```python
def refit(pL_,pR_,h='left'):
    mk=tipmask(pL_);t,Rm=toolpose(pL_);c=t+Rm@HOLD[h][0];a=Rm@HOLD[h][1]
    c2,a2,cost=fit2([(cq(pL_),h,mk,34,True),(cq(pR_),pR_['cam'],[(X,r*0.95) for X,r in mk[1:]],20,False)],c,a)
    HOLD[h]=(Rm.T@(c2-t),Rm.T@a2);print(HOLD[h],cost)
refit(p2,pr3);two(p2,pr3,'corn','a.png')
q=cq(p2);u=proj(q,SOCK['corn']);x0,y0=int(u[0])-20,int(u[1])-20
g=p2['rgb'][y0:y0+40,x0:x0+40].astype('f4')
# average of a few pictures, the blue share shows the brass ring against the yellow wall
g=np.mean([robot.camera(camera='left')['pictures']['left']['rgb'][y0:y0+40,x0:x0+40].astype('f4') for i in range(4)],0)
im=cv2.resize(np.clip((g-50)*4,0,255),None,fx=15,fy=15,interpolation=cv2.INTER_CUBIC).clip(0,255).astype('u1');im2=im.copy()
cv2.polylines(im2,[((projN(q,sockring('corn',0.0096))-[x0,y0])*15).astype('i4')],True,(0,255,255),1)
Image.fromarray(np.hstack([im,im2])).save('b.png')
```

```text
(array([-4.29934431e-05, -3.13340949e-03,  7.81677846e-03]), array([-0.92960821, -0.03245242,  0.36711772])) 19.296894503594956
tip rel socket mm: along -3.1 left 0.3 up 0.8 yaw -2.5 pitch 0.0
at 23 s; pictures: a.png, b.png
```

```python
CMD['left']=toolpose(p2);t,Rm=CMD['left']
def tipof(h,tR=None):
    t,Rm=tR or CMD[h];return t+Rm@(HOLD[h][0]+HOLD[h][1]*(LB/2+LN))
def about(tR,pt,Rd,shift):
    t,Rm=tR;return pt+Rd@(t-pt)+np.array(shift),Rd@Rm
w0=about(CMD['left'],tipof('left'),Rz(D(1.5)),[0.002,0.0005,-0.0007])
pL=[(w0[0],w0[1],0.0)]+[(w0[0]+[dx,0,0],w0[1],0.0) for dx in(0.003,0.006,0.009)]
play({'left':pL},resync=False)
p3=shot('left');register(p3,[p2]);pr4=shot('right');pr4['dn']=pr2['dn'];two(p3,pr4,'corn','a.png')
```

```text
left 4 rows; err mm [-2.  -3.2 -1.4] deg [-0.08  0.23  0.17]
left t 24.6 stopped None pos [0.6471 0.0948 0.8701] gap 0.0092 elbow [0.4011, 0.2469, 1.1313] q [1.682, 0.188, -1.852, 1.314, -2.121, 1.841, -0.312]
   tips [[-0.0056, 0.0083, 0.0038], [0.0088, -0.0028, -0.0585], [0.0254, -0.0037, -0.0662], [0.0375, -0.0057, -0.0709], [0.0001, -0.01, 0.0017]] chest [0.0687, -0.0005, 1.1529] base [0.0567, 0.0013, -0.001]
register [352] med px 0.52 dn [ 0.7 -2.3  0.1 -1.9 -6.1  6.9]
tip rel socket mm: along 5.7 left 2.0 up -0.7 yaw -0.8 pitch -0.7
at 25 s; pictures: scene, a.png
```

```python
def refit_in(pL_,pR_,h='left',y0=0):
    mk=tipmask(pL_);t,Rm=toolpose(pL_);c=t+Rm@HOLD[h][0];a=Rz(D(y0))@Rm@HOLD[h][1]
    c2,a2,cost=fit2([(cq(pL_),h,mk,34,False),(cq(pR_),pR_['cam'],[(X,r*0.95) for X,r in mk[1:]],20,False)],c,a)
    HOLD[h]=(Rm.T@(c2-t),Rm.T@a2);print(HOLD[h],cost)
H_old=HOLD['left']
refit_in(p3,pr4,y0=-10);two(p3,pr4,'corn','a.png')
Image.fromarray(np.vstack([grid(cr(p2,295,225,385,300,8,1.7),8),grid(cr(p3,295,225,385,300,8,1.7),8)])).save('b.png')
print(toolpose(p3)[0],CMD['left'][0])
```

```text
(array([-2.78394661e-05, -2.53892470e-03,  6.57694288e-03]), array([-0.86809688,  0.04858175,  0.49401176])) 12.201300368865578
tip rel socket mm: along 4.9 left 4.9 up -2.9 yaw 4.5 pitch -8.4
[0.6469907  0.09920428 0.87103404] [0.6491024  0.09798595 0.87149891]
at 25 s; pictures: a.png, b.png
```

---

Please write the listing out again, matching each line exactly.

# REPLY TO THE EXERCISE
```python
def refit(pL_,pR_,h='left'):
    mk=tipmask(pL_);t,Rm=toolpose(pL_);c=t+Rm@HOLD[h][0];a=Rm@HOLD[h][1]
    c2,a2,cost=fit2([(cq(pL_),h,mk,34,True),(cq(pR_),pR_['cam'],[(X,r*0.95) for X,r in mk[1:]],20,False)],c,a)
    HOLD[h]=(Rm.T@(c2-t),Rm.T@a2);print(HOLD[h],cost)
refit(p2,pr3);two(p2,pr3,'corn','a.png')
q=cq(p2);u=proj(q,SOCK['corn']);x0,y0=int(u[0])-20,int(u[1])-20
g=p2['rgb'][y0:y0+40,x0:x0+40].astype('f4')
# average of a few pictures, the blue share shows the brass ring against the yellow wall
g=np.mean([robot.camera(camera='left')['pictures']['left']['rgb'][y0:y0+40,x0:x0+40].astype('f4') for i in range(4)],0)
im=cv2.resize(np.clip((g-50)*4,0,255),None,fx=15,fy=15,interpolation=cv2.INTER_CUBIC).clip(0,255).astype('u1');im2=im.copy()
cv2.polylines(im2,[((projN(q,sockring('corn',0.0096))-[x0,y0])*15).astype('i4')],True,(0,255,255),1)
Image.fromarray(np.hstack([im,im2])).save('b.png')
```

```text
(array([-4.29934431e-05, -3.13340949e-03,  7.81677846e-03]), array([-0.92960821, -0.03245242,  0.36711772])) 19.296894503594956
tip rel socket mm: along -3.1 left 0.3 up 0.8 yaw -2.5 pitch 0.0
at 23 s; pictures: a.png, b.png
```

```python
CMD['left']=toolpose(p2);t,Rm=CMD['left']
def tipof(h,tR=None):
    t,Rm=tR or CMD[h];return t+Rm@(HOLD[h][0]+HOLD[h][1]*(LB/2+LN))
def about(tR,pt,Rd,shift):
    t,Rm=tR;return pt+Rd@(t-pt)+np.array(shift),Rd@Rm
w0=about(CMD['left'],tipof('left'),Rz(D(1.5)),[0.002,0.0005,-0.0007])
pL=[(w0[0],w0[1],0.0)]+[(w0[0]+[dx,0,0],w0[1],0.0) for dx in(0.003,0.006,0.009)]
play({'left':pL},resync=False)
p3=shot('left');register(p3,[p2]);pr4=shot('right');pr4['dn']=pr2['dn'];two(p3,pr4,'corn','a.png')
```

```text
left 4 rows; err mm [-2.  -3.2 -1.4] deg [-0.08  0.23  0.17]
left t 24.6 stopped None pos [0.6471 0.0948 0.8701] gap 0.0092 elbow [0.4011, 0.2469, 1.1313] q [1.682, 0.188, -1.852, 1.314, -2.121, 1.841, -0.312]
   tips [[-0.0056, 0.0083, 0.0038], [0.0088, -0.0028, -0.0585], [0.0254, -0.0037, -0.0662], [0.0375, -0.0057, -0.0709], [0.0001, -0.01, 0.0017]] chest [0.0687, -0.0005, 1.1529] base [0.0567, 0.0013, -0.001]
register [352] med px 0.52 dn [ 0.7 -2.3  0.1 -1.9 -6.1  6.9]
tip rel socket mm: along 5.7 left 2.0 up -0.7 yaw -0.8 pitch -0.7
at 25 s; pictures: scene, a.png
```

```python
def refit_in(pL_,pR_,h='left',y0=0):
    mk=tipmask(pL_);t,Rm=toolpose(pL_);c=t+Rm@HOLD[h][0];a=Rz(D(y0))@Rm@HOLD[h][1]
    c2,a2,cost=fit2([(cq(pL_),h,mk,34,False),(cq(pR_),pR_['cam'],[(X,r*0.95) for X,r in mk[1:]],20,False)],c,a)
    HOLD[h]=(Rm.T@(c2-t),Rm.T@a2);print(HOLD[h],cost)
H_old=HOLD['left']
refit_in(p3,pr4,y0=-10);two(p3,pr4,'corn','a.png')
Image.fromarray(np.vstack([grid(cr(p2,295,225,385,300,8,1.7),8),grid(cr(p3,295,225,385,300,8,1.7),8)])).save('b.png')
print(toolpose(p3)[0],CMD['left'][0])
```

```text
(array([-2.78394661e-05, -2.53892470e-03,  6.57694288e-03]), array([-0.86809688,  0.04858175,  0.49401176])) 12.201300368865578
tip rel socket mm: along 4.9 left 4.9 up -2.9 yaw 4.5 pitch -8.4
[0.6469907  0.09920428 0.87103404] [0.6491024  0.09798595 0.87149891]
at 25 s; pictures: a.png, b.png
```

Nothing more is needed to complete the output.